Avrupa’da yaşanan enerji krizine karşı alınan tedbirler er ya da geç Avrupa ülkelerinin iç kamuoyunda büyük tepkilere neden olacaktır. Eğer alternatif enerji tedarik yolları bulunmazsa AB’nin hayata geçirdiği ekonomik yaptırımların üyeler tarafından Rusya’ya karşı uzun süre uygulanması zor gözüküyor.
Yukarıda belirtilen gelişmelerle birlikte 30 Eylül’de Putin, Ukrayna’nın Donetsk, Luhansk, Herson ve Zaporijya bölgelerinin sözde bağımsızlıklarını tanıyan kararnameleri imzalayarak süreci kendi iç kamuoyuna zafer olarak yansıttı. Şu hususa dikkati çekmek gerekir ki; Rusya’nın referandumuna gelen tepkilerden anlaşıldığı üzere savaşın başlangıcından bu yana ABD ve Batı, askeri seçenekler dışında Moskova yönetimine yönelik iki farklı yöntem benimsiyor. İlki, ağırlaştırılmış ekonomik yaptırımlarla orta vadede Rusya’yı yıpratmak ve ikincisi ise Rusya’ya rağmen İsveç ve Finlandiya’nın NATO üyeliği sürecini başlatarak genişlemeyi sürdürme şeklindedir. Çünkü ABD ve Batı, Ukrayna’da sergiledikleri tutumla birlikte sözü edilen savaşın tarafı olmak yerine destekçisi konumunda hareket ediyor. Bu nedenle referandum sonrası Putin’in yaptığı açıklamada, 1990’lı yılların geçmişte kaldığını ve Rusya’nın ayağa kalktığını vurgulaması ABD ve Batı’ya önemli bir mesaj göndermiş oldu. Öte yandan Ukrayna’yı müzakere masasına çağırması ise, savaşı bitireceği anlamına gelmekten ziyade stratejik ve taktiksel bir hamle. Çünkü Ukrayna Devlet Başkanı Volodimir Zelenskiy’nin müzakere masasında oturması durumunda referandumla ilhak edilen her dört bölgenin Rusya’ya bağlı olduğunu kabul ettiği sonucu çıkacak.

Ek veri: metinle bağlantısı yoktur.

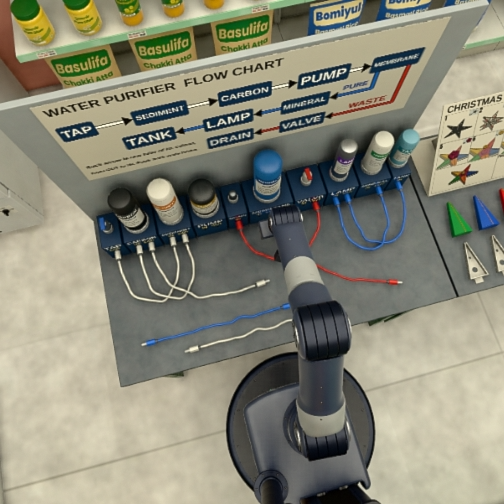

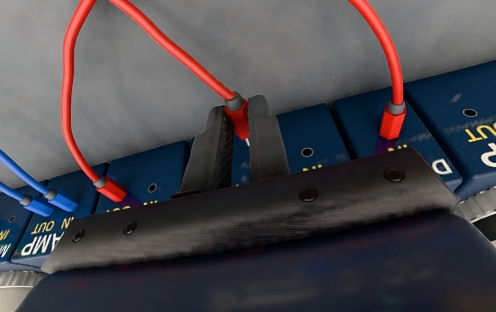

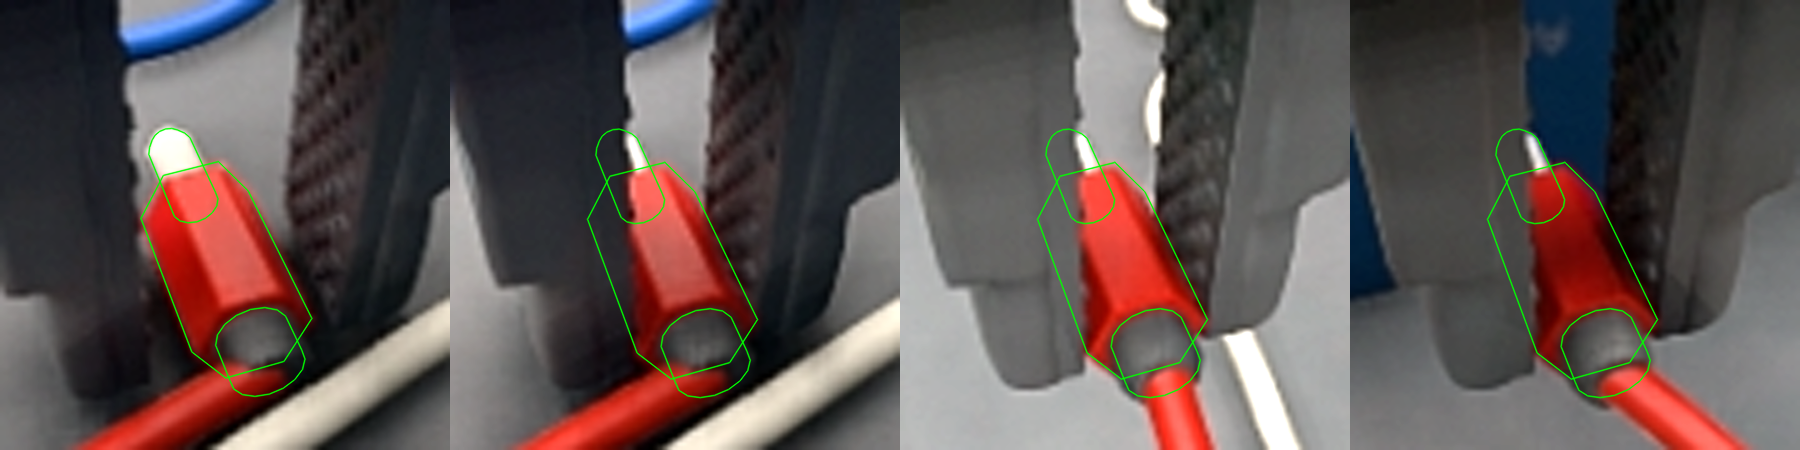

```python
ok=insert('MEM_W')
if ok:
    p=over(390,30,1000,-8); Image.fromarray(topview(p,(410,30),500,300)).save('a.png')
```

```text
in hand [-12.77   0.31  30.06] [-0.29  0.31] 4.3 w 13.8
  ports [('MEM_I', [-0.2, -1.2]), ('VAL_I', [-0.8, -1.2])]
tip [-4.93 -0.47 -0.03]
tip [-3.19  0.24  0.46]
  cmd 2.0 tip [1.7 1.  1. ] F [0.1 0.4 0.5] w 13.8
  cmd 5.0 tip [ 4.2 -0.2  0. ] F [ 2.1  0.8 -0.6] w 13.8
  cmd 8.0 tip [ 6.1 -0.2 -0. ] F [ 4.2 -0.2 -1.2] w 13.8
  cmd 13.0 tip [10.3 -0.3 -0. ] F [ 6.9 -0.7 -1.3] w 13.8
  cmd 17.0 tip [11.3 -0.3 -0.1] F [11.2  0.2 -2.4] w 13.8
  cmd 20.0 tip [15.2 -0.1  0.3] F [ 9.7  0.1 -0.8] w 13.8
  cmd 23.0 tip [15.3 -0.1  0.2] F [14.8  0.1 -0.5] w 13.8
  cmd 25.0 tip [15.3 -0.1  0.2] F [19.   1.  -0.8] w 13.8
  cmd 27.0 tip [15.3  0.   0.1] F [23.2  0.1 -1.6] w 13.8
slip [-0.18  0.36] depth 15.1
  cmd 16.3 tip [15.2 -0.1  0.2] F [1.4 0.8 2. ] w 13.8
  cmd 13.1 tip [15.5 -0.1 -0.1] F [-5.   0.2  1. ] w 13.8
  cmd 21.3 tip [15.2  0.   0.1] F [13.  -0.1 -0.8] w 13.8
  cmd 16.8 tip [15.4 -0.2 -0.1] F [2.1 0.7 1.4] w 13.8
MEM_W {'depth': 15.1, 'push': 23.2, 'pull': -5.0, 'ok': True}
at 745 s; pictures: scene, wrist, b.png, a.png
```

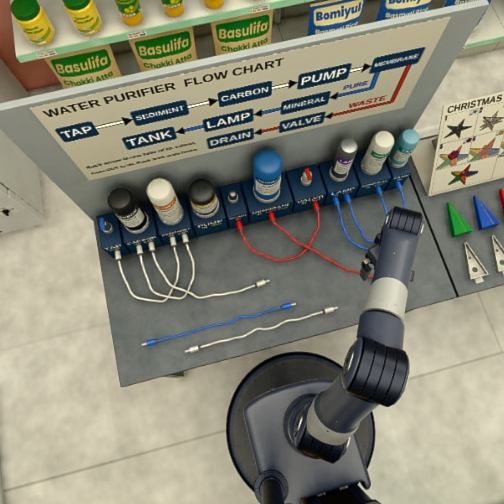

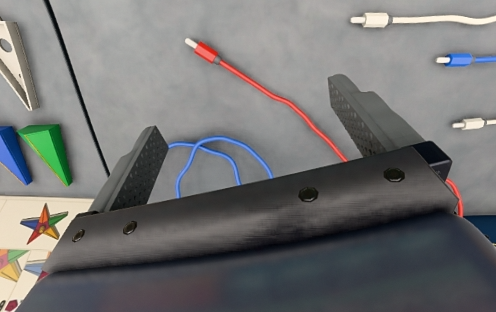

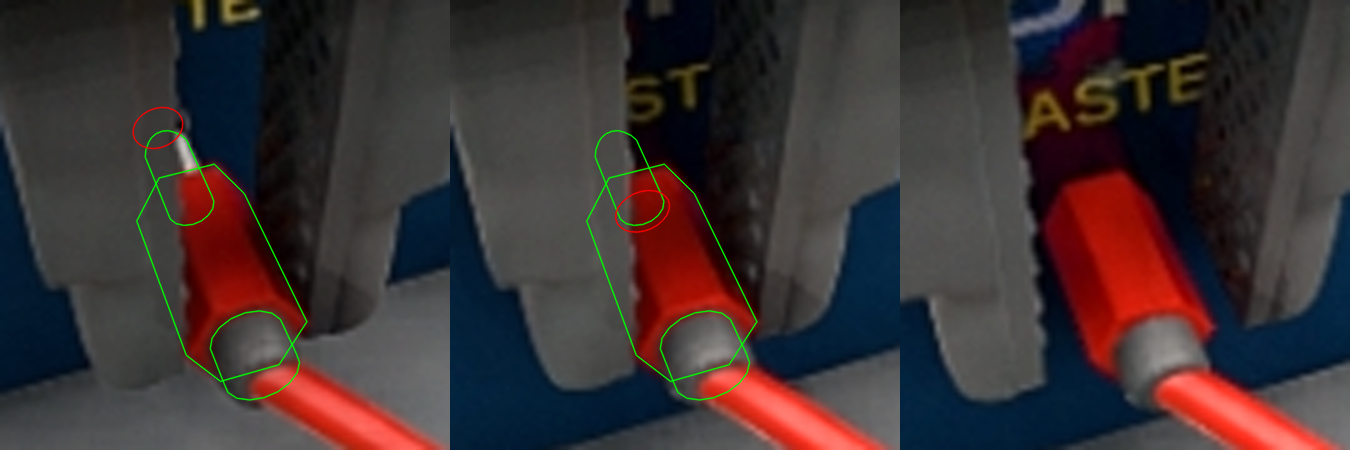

Bu sebeplerle referandum sonrası Putin’in, Ukrayna savaşının seyrini değiştirdiği ve Kiev ile savaşı bitirip Batı’ya karşı enerji ve nükleer savaş kartını daha kapsamlı açacağı söylenebilir. Avrupa’nın ise Rusya’ya uygulamış olduğu ekonomik yaptırımlardan kısa vadede sonuç alamayacağı gerçeğini görmek mümkün. Ancak Putin’in Avrupa’ya yönelik oynadığı enerji kartından kısa sürede sonuç aldığı bir gerçek. Öte yandan ise Avrupa’da yaşanan enerji krizine karşı alınan tedbirler er ya da geç Avrupa ülkelerinin iç kamuoyunda büyük tepkilere neden olacaktır. Eğer alternatif enerji tedarik yolları bulunmazsa AB’nin hayata geçirdiği ekonomik yaptırımların üyeler tarafından Rusya’ya karşı uzun süre uygulanması zor gözüküyor. Putin’in, referandumu kışa doğru gerçekleştirmesinin arkasında Avrupa’nın enerji telaşıyla Ukrayna’ya askeri ve insani lojistik destek vermenin ötesine geçemeyeceğinin farkında olması yatıyor.

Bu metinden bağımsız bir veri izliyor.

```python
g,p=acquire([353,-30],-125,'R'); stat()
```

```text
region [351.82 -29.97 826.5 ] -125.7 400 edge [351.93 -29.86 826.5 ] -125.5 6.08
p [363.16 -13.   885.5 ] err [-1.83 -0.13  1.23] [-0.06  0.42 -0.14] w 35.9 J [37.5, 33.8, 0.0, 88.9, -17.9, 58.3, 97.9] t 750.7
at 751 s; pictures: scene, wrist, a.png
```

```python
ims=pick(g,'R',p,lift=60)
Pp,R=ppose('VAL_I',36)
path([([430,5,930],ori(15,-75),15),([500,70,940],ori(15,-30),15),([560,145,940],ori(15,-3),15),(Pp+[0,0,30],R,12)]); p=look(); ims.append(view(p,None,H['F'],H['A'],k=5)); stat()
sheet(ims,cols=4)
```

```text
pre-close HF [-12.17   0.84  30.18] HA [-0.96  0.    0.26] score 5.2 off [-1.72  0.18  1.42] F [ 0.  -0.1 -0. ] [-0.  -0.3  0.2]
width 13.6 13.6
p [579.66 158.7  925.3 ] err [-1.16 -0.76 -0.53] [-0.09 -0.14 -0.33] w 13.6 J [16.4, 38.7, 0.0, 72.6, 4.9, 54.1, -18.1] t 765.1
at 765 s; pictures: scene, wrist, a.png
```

Kovid-19 salgınından henüz çıkan bir dünyanın küresel güçleri diplomatik, ekonomik ve güvenlik bağlamında Rusya-Ukrayna savaşına ve Rusya’yı karşı yıpratma mücadelesine odaklandı. Dahası, başta ABD olmak üzere Batılı ülkelerin ana hedef tahtasında Çin’in ekonomik gücünü kırmak ve Rusya’yı askeri olarak zayıflatmak yer alıyor.
Putin savaşı kazandı mı?
Aslında 24 Şubat’tan bu yana süreç değerlendirildiğinde, Putin’in Ukrayna savaşında açık belirttiği stratejilerinin büyük bir bölümünü gerçekleştirdiği görülüyor. Bu stratejilerin sonuçları; Kiev’in NATO üyeliğini orta vadede askıya alması, Ukrayna’nın toprak bütünlüğünü delmesi, ülkenin doğusundan sonra güneyini de kazanması, Ukrayna’nın askeri, ekonomik ve hatta bazı bölgelerde demografik yapısını zedelemesi şeklinde sıralanabilir. Örneğin, savaşın başlangıcından beri Rusya tarafından Ukrayna’nın 600 milyar dolarlık altyapısı yok edildi ve 24 Şubat ile 19 Eylül arasındaki dönemde savaştan dolayı yaklaşık 8.4 milyon insan göç etmek zorunda kaldı. Bunlara ilaveten Rusya, BM Güvenlik Konseyi’nde veto hakkına sahip olmasından ötürü kınama kararlarını da engelleyebilecek güce sahip. Öte yandan ise Putin’in söz konusu savaşta Odessa’yı kontrol edip Ukrayna’yı yalnızca kara ülkesi haline getirme amacına ulaşamadığı da görülüyor.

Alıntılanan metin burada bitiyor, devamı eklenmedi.